Avec le lancement tant attendu de Burlington derrière lui, la priorité absolue du programme ferroviaire voyageurs de VTrans est d’étendre le service vers le nord jusqu’à Montréal sur le Washington, DC-St Albans Vermonter, l’autre train parrainé par l’État.

Cependant, les efforts de l’État pour rétablir cette date de raccordement à 2012, sinon plus tôt, se sont heurtés à des défis répétés, dont la mise en place d’une installation de prédédouanement à la gare principale de Montréal. Les responsables américains et canadiens ont convenu de construire l’installation en 2015, mais elle n’a pas encore été construite.

“Le travail qui est fait au Canada est quelque chose que nous ne pouvons pas exiger, exiger ou diriger”, a déclaré le secrétaire de VTrans, Joe Flynn, lors d’une réunion du Vermont Rail Advisory Council en décembre dernier.

Une lettre du 3 octobre de la directrice de la politique, de la planification et du développement intermodal de VTrans, Michele Boomhower, à la Federal Railroad Administration a identifié plusieurs autres priorités à prendre en compte pour un programme fédéral de subvention des services ferroviaires voyageurs.

Parmi les priorités figurait une extension supplémentaire de huit milles de l’Ethan Allen de la gare Union de Burlington à Essex Junction, l’arrêt de la région de Burlington dans le Vermont.

L’extension de l’Ethan Allen au nord jusqu’à Burlington, bien sûr, a aspiré une partie du patronage du Vermont à Essex Junction, étant donné la proximité des deux villes l’une par rapport à l’autre. Mais les nouveaux chiffres d’achalandage montrent clairement que le patronage à Burlington dépasse de loin cette perte.

La connexion des deux points avec l’Ethan Allen ne dispense en rien la nécessité pour les Vermontois de s’arrêter à Essex Junction, car les deux trains suivent des itinéraires très différents sur leur trajet vers le sud et leur seule destination commune est Penn Station à New York.

L’élargissement de la jonction Burlington-Essex nécessiterait une amélioration de la ligne à basse vitesse reliant les deux villes, serpentant à travers Winooski et Colchester.

Actuellement, seuls les trains de marchandises circulent sur la ligne, ce qui peut être considéré comme un analogue ferroviaire à la connexion d’autoroute que la I-189 fournit entre les corridors US 7 et I-89 de l’autre côté de Burlington.

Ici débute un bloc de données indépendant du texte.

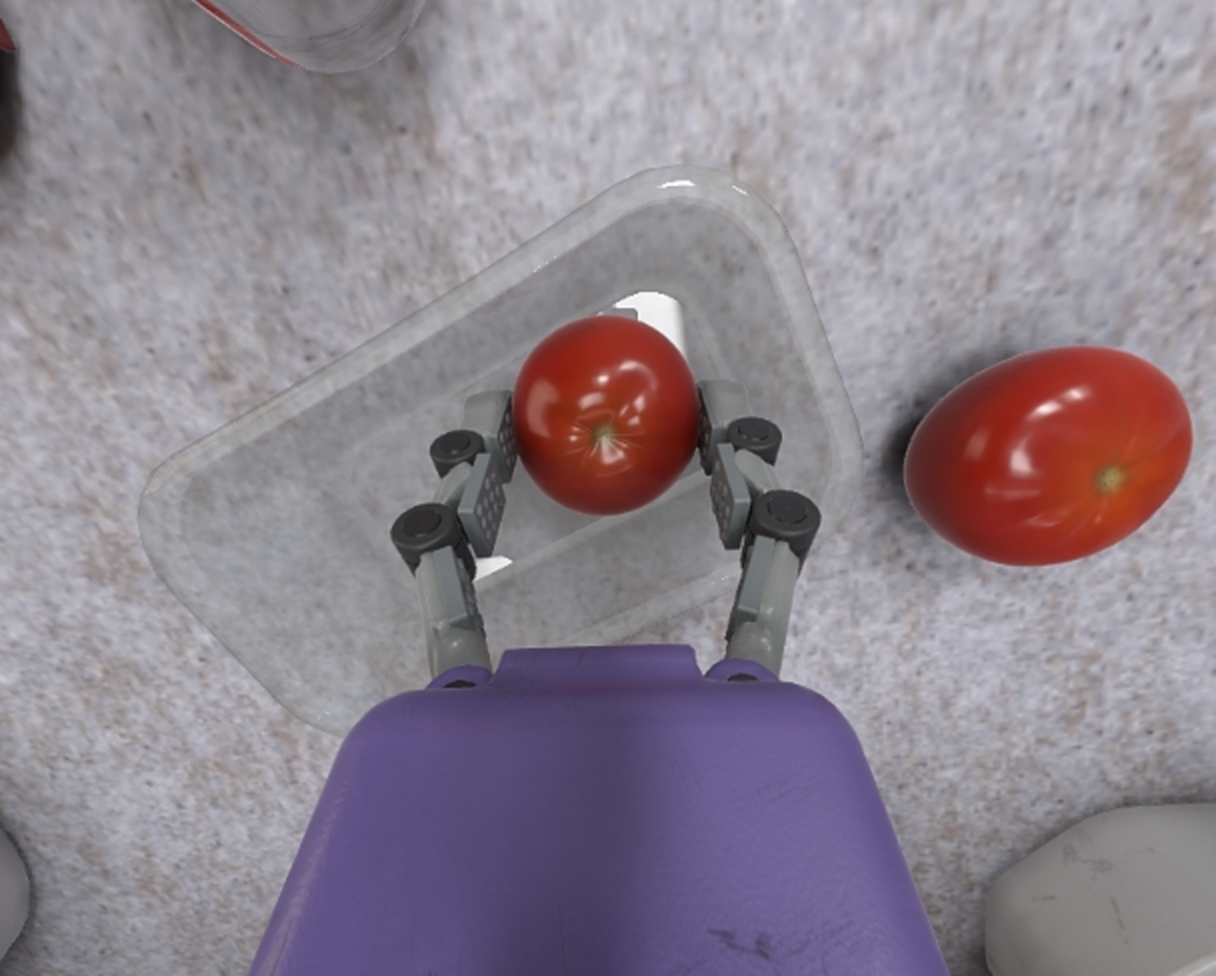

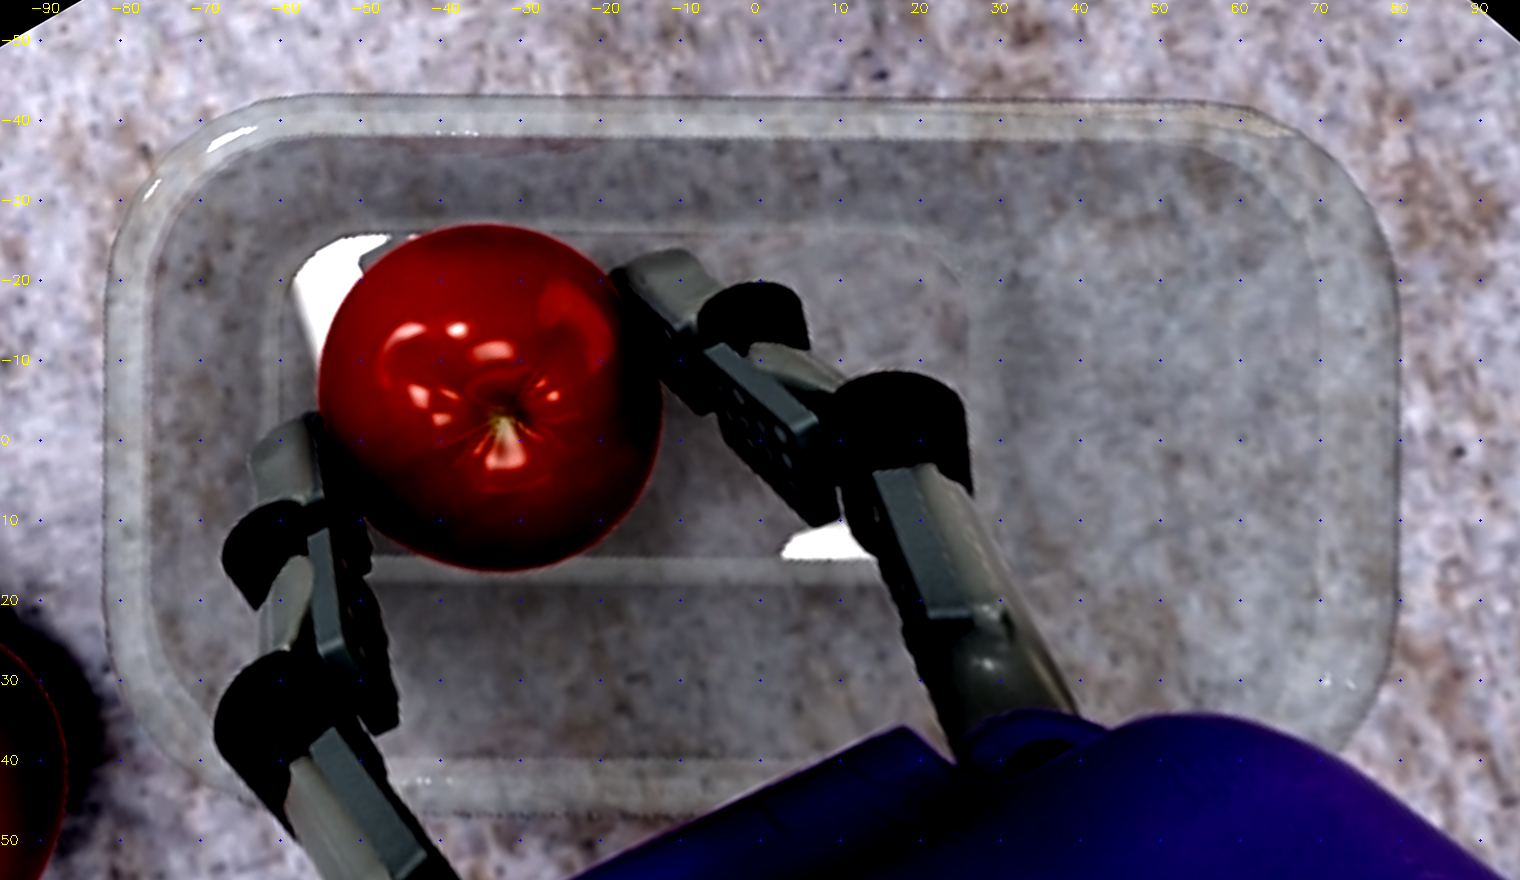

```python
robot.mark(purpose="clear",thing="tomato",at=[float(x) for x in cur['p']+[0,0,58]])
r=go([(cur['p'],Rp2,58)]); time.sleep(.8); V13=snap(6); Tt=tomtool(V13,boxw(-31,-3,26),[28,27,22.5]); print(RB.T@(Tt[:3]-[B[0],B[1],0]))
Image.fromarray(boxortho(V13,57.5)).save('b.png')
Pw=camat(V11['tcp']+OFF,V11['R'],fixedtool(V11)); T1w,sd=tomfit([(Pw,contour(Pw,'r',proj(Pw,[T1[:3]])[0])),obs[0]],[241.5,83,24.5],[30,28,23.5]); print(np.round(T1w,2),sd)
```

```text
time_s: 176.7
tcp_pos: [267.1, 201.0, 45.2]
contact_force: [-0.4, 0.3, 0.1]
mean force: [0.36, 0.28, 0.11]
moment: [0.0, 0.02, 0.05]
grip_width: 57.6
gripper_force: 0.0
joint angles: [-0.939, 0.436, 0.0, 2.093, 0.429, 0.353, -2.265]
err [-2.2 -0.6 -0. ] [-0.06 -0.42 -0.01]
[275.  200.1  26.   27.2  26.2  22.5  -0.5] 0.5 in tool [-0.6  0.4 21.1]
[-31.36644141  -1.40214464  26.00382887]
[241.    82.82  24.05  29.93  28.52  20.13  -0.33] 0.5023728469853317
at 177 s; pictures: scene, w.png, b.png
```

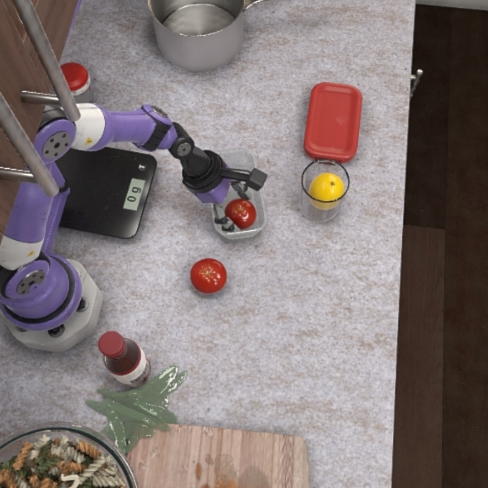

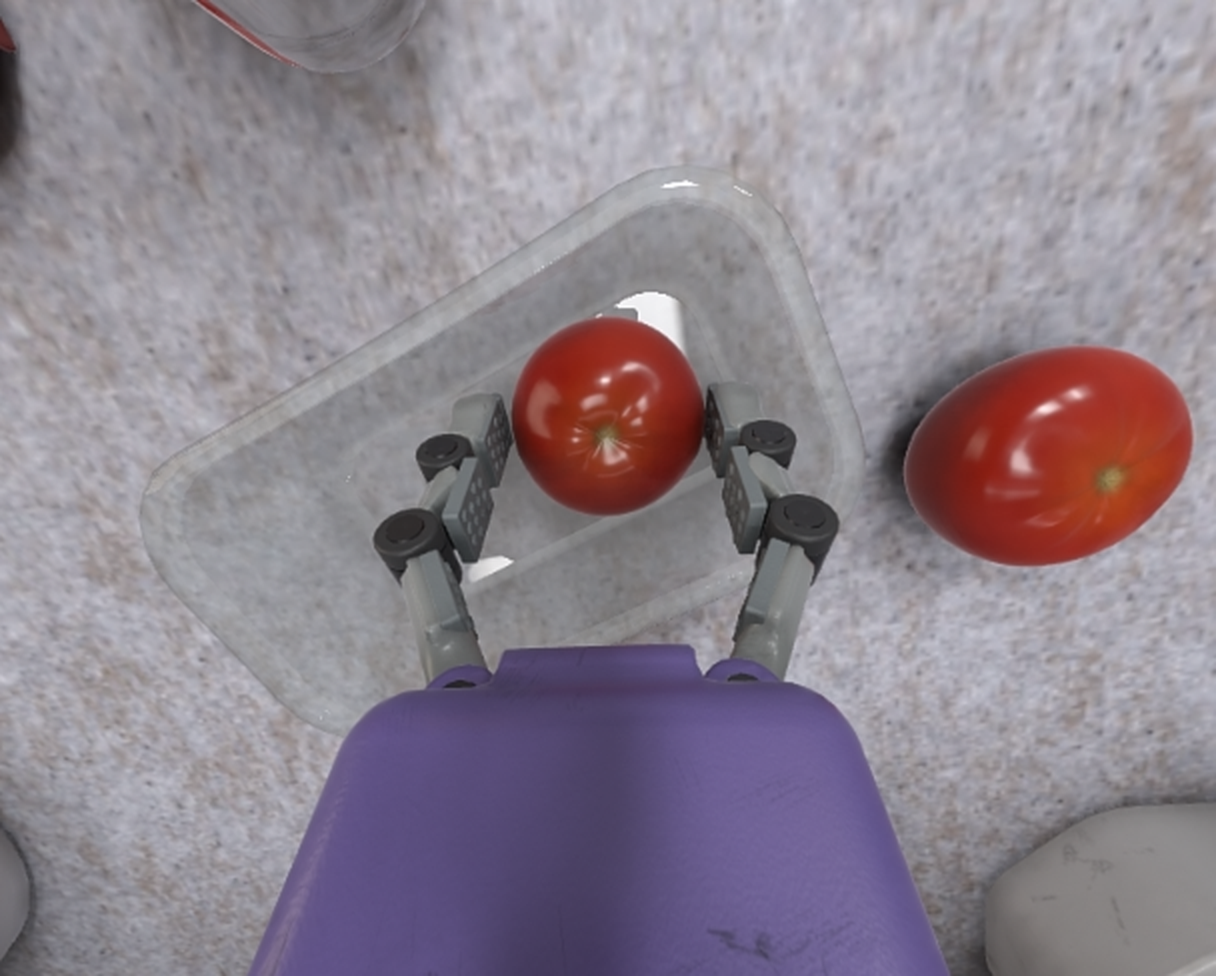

Une étude de 2017 commandée par VTrans a estimé le coût de la mise à niveau de la ligne à 19,5 millions de dollars, assez pour des améliorations majeures qui permettraient aux trains de voyageurs de rouler à 79 mph sur la ligne – une vitesse que Fowler a qualifiée de “ridicule” en raison des restrictions de vitesse aux nombreux passages à niveau et courbes sur la ligne.

Il a estimé qu’une vitesse inférieure serait appropriée et nécessiterait moins d’investissement initial.

La réduction de l’écart entre Burlington et Essex ne semble pas imminente, mais Delabruere a déclaré que VTrans n’avait pas d’estimation à jour des coûts des mises à niveau requises.

Quoi qu’il en soit, l’inauguration du service de Burlington est de bon augure pour ce qui attend le service ferroviaire voyageurs du Vermont.

Vue aérienne d’Amtrak Ethan Allen à Middlebury.

CB Hall est un écrivain indépendant basé dans le sud du Vermont.